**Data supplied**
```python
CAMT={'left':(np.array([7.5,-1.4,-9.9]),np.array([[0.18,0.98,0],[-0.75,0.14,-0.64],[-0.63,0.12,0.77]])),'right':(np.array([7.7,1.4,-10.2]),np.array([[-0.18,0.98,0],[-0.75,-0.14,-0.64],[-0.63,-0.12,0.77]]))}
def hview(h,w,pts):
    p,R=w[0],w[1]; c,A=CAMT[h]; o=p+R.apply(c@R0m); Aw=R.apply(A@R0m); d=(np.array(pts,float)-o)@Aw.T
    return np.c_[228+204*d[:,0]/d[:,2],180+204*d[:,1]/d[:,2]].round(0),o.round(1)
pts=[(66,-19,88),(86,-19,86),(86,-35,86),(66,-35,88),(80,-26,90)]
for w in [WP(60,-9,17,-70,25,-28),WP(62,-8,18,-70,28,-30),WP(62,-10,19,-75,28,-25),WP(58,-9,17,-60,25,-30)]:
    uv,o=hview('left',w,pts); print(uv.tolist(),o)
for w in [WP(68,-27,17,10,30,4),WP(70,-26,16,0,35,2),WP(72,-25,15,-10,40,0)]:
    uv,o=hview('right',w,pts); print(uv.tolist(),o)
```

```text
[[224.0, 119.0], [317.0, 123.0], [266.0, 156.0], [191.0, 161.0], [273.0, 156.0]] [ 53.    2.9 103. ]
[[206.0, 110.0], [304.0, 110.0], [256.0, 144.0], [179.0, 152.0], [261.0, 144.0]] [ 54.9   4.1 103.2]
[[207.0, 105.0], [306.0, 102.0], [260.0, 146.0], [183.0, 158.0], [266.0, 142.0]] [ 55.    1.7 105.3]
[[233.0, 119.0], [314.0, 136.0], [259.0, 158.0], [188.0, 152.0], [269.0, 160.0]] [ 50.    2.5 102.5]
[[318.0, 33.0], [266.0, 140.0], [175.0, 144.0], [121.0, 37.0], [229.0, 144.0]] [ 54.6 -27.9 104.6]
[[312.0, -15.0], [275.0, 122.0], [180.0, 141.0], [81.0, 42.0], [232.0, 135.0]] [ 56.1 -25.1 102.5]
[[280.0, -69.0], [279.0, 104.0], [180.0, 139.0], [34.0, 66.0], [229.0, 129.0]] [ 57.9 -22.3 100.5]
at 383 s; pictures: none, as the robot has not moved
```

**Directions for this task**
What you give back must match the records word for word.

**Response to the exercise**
```python
CAMT={'left':(np.array([7.5,-1.4,-9.9]),np.array([[0.18,0.98,0],[-0.75,0.14,-0.64],[-0.63,0.12,0.77]])),'right':(np.array([7.7,1.4,-10.2]),np.array([[-0.18,0.98,0],[-0.75,-0.14,-0.64],[-0.63,-0.12,0.77]]))}
def hview(h,w,pts):
    p,R=w[0],w[1]; c,A=CAMT[h]; o=p+R.apply(c@R0m); Aw=R.apply(A@R0m); d=(np.array(pts,float)-o)@Aw.T
    return np.c_[228+204*d[:,0]/d[:,2],180+204*d[:,1]/d[:,2]].round(0),o.round(1)
pts=[(66,-19,88),(86,-19,86),(86,-35,86),(66,-35,88),(80,-26,90)]
for w in [WP(60,-9,17,-70,25,-28),WP(62,-8,18,-70,28,-30),WP(62,-10,19,-75,28,-25),WP(58,-9,17,-60,25,-30)]:
    uv,o=hview('left',w,pts); print(uv.tolist(),o)
for w in [WP(68,-27,17,10,30,4),WP(70,-26,16,0,35,2),WP(72,-25,15,-10,40,0)]:
    uv,o=hview('right',w,pts); print(uv.tolist(),o)
```

```text
[[224.0, 119.0], [317.0, 123.0], [266.0, 156.0], [191.0, 161.0], [273.0, 156.0]] [ 53.    2.9 103. ]
[[206.0, 110.0], [304.0, 110.0], [256.0, 144.0], [179.0, 152.0], [261.0, 144.0]] [ 54.9   4.1 103.2]
[[207.0, 105.0], [306.0, 102.0], [260.0, 146.0], [183.0, 158.0], [266.0, 142.0]] [ 55.    1.7 105.3]
[[233.0, 119.0], [314.0, 136.0], [259.0, 158.0], [188.0, 152.0], [269.0, 160.0]] [ 50.    2.5 102.5]
[[318.0, 33.0], [266.0, 140.0], [175.0, 144.0], [121.0, 37.0], [229.0, 144.0]] [ 54.6 -27.9 104.6]
[[312.0, -15.0], [275.0, 122.0], [180.0, 141.0], [81.0, 42.0], [232.0, 135.0]] [ 56.1 -25.1 102.5]
[[280.0, -69.0], [279.0, 104.0], [180.0, 139.0], [34.0, 66.0], [229.0, 129.0]] [ 57.9 -22.3 100.5]
at 383 s; pictures: none, as the robot has not moved
```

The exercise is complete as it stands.